Стерла пот с лба (а может, это было отчаяние), убрала телефон и выдохнула.
— Врёшь — врёшь до конца, Козловская, — пробормотала я себе под нос.
Я только улеглась на парту, натянув на голову капюшон серой толстовки,стараясь выглядеть как можно менее живой. В идеале — как мебель. Как подоконник. Как забытая сумка. Всё, что не требует ни голоса, ни лица, ни… женской внешности.
Класс уже наполовину заполнился. Кто-то спорил, кто-то смеялся, один парень пронёсся мимо, пахнущий жвачкой и одеколоном одновременно. У меня в голове звенело от волнения, как будто я по ошибке проникла в улей. Ну, в общем, так и было.
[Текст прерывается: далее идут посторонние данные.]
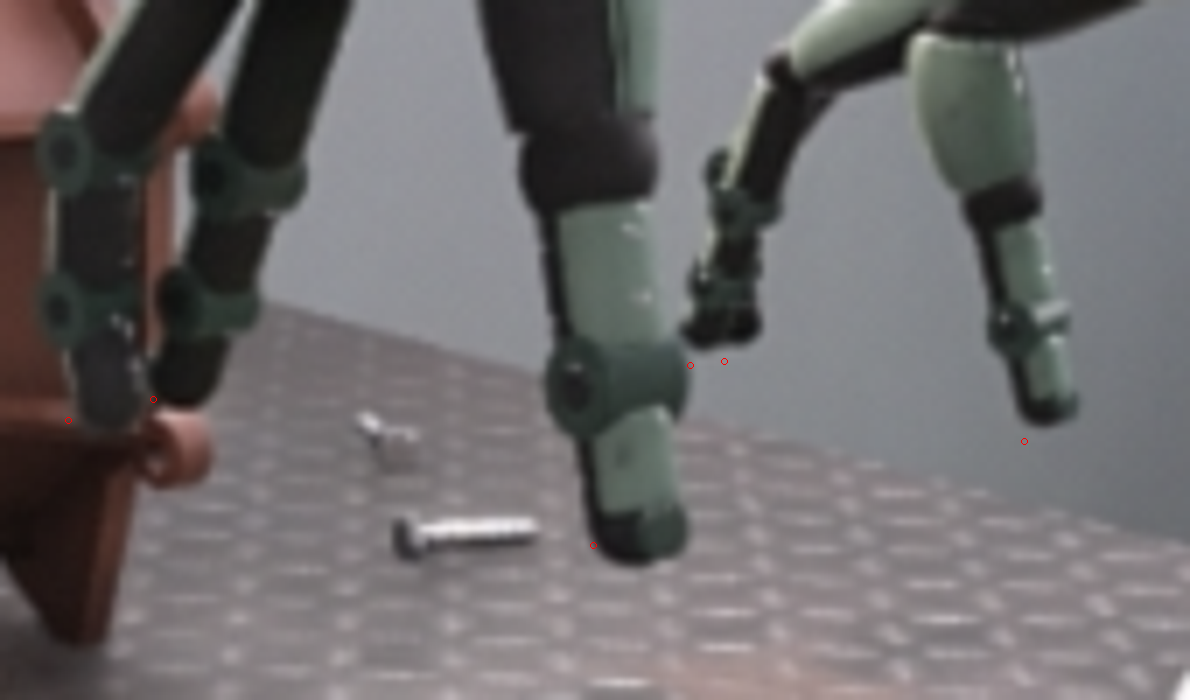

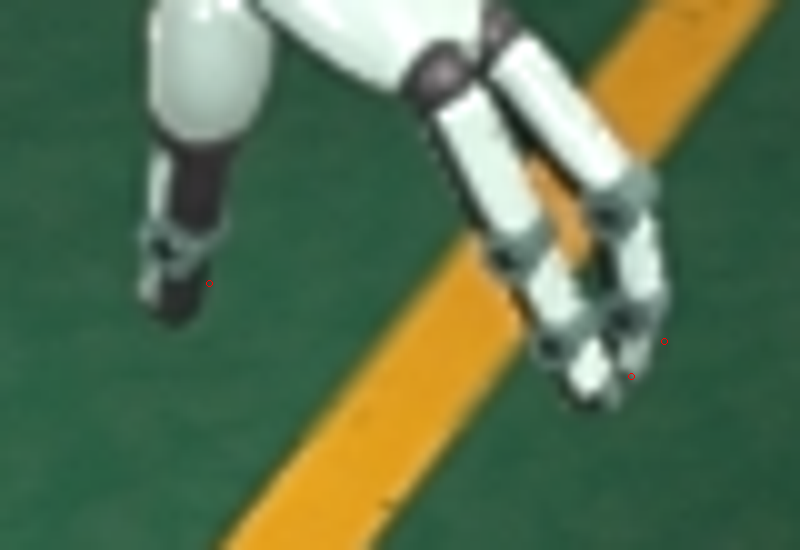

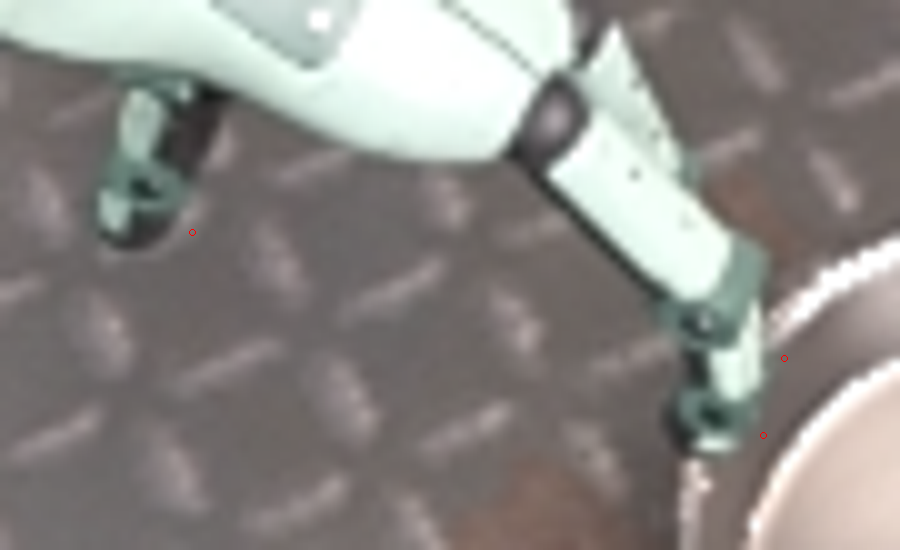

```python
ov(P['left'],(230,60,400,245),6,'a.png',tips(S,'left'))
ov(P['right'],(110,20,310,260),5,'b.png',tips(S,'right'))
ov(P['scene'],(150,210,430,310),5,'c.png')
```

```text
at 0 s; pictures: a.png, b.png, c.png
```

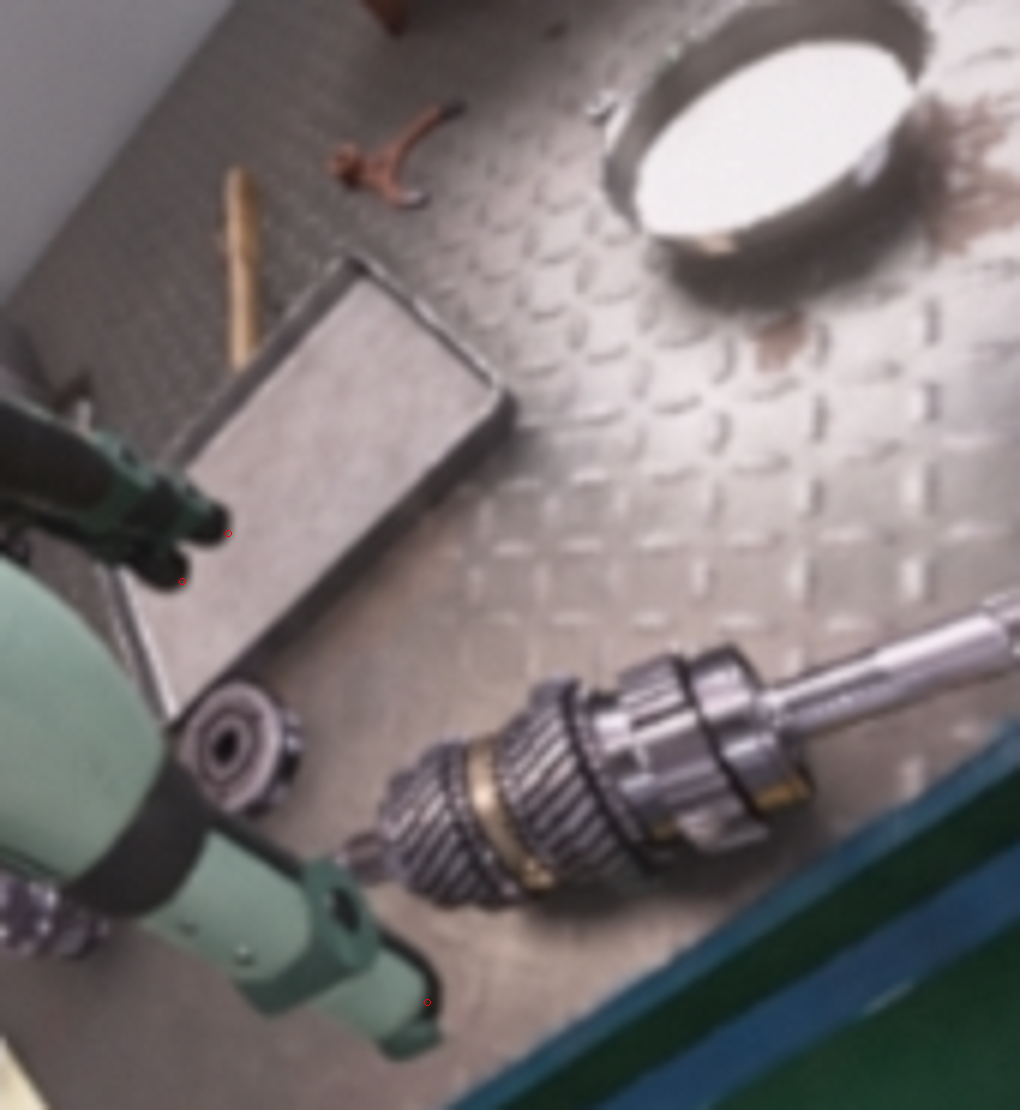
И тут… шух — на мою парту упал скомканный листочек. Я вздрогнула, как от выстрела. Обернулась. Позади, у окна, Егор Титов лениво склонился на стуле, будто и не он только что метнул этот бумажный снаряд.
С опаской я развернула записку. Почерк размашистый, чуть небрежный — мужской, уверенный.
«Шурик, не трусь. Если что, прикрою. Просьба Леона. Только не попадайся француженке.
P.S. Не забудь вздыхать , будто тебе скучно. Будет правдоподобно.»
У меня перехватило дыхание.
Шурик.
Так он правда думает, что я — это Шурик. Не Саша, не Козловская, не та девчонка, что по его милости бегала за… эээ, трофеями. И это даже с учётом того, что я сейчас выгляжу как косплей-на-будущий-срыв-нервной-системы в его серой толстовке.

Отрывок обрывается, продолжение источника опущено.